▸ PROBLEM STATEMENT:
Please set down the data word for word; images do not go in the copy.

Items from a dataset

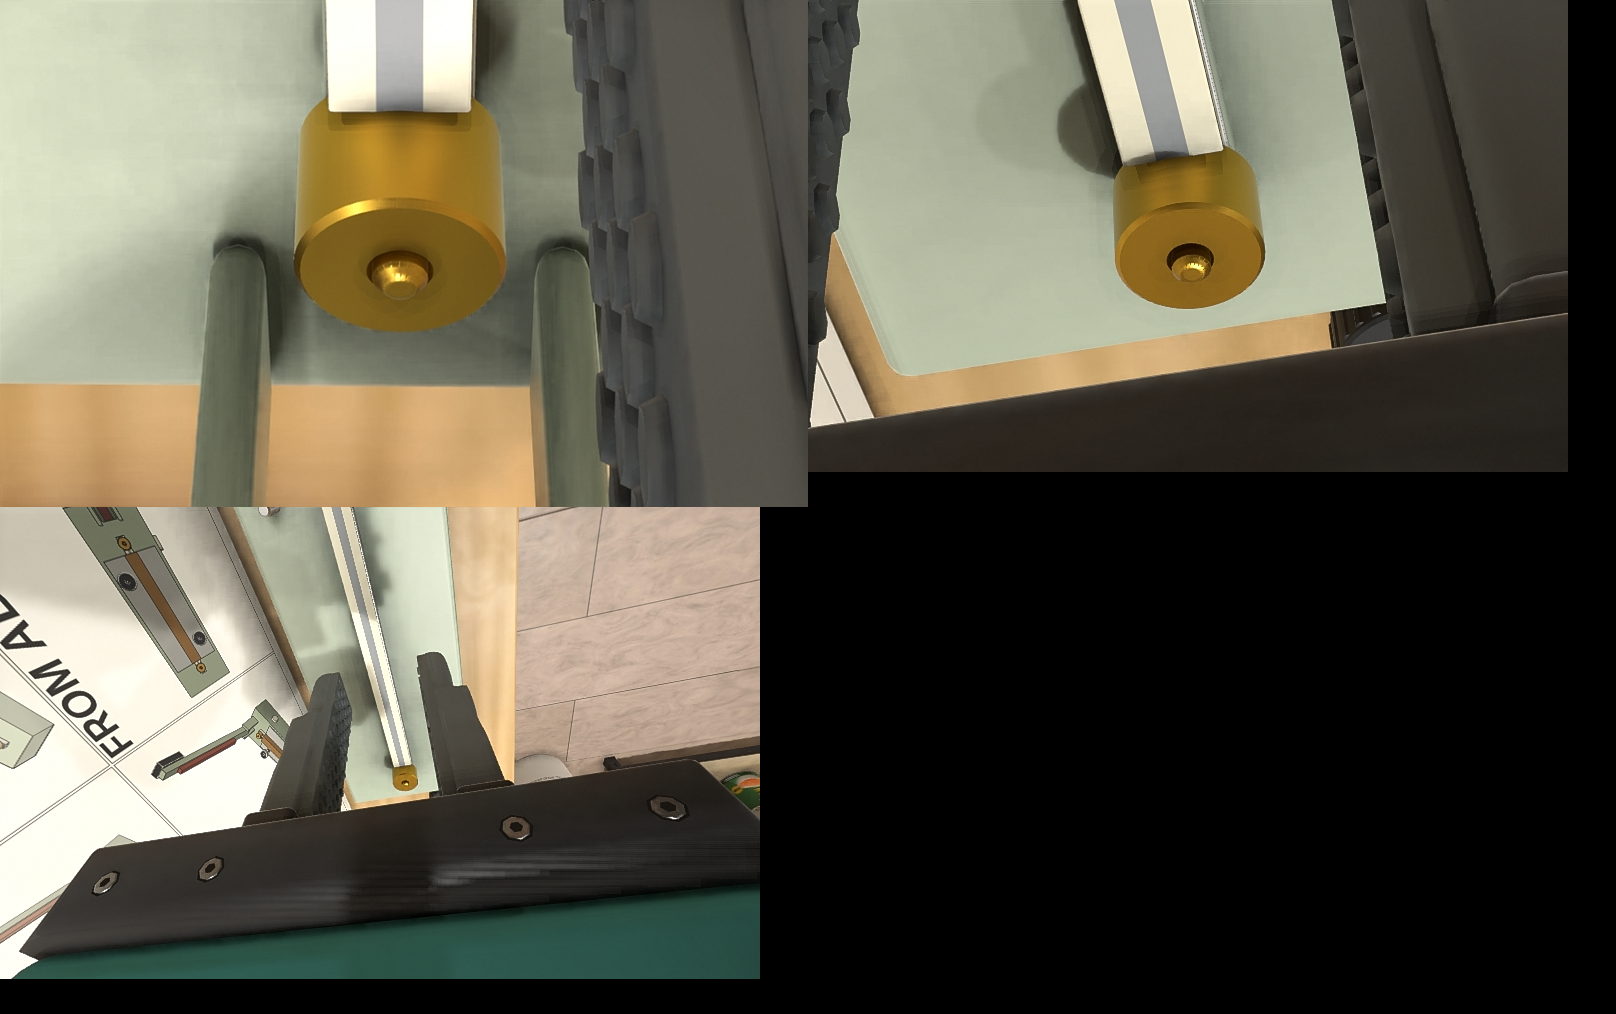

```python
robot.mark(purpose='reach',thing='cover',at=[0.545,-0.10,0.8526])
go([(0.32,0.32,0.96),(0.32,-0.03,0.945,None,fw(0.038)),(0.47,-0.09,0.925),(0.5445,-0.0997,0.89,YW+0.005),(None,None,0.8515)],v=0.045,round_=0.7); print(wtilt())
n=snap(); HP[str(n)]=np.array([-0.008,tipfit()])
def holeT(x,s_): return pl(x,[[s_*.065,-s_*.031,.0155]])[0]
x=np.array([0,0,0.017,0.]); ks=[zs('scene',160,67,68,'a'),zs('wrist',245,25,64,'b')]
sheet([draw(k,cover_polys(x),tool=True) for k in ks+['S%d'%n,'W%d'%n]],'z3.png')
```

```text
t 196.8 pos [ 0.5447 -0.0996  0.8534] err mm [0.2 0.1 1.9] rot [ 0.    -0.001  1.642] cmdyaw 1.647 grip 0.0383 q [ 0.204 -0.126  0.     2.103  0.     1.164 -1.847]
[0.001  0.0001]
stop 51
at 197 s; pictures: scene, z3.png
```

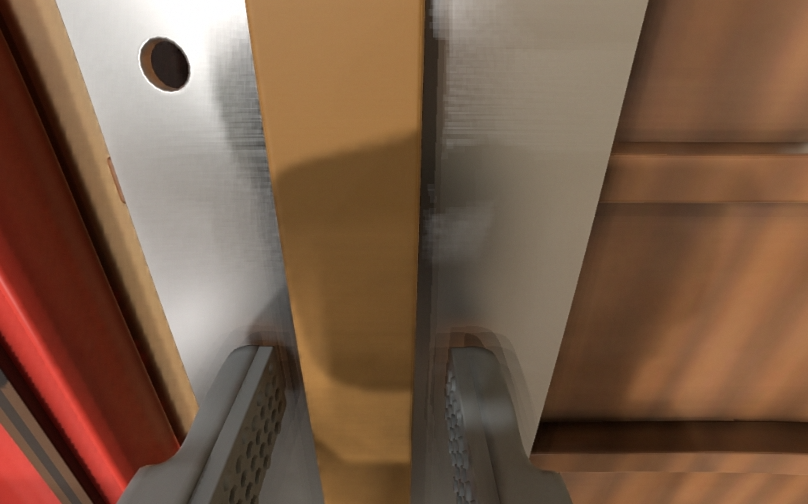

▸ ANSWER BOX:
```python
robot.mark(purpose='reach',thing='cover',at=[0.545,-0.10,0.8526])
go([(0.32,0.32,0.96),(0.32,-0.03,0.945,None,fw(0.038)),(0.47,-0.09,0.925),(0.5445,-0.0997,0.89,YW+0.005),(None,None,0.8515)],v=0.045,round_=0.7); print(wtilt())
n=snap(); HP[str(n)]=np.array([-0.008,tipfit()])
def holeT(x,s_): return pl(x,[[s_*.065,-s_*.031,.0155]])[0]
x=np.array([0,0,0.017,0.]); ks=[zs('scene',160,67,68,'a'),zs('wrist',245,25,64,'b')]
sheet([draw(k,cover_polys(x),tool=True) for k in ks+['S%d'%n,'W%d'%n]],'z3.png')
```

```text
t 196.8 pos [ 0.5447 -0.0996  0.8534] err mm [0.2 0.1 1.9] rot [ 0.    -0.001  1.642] cmdyaw 1.647 grip 0.0383 q [ 0.204 -0.126  0.     2.103  0.     1.164 -1.847]
[0.001  0.0001]
stop 51
at 197 s; pictures: scene, z3.png
```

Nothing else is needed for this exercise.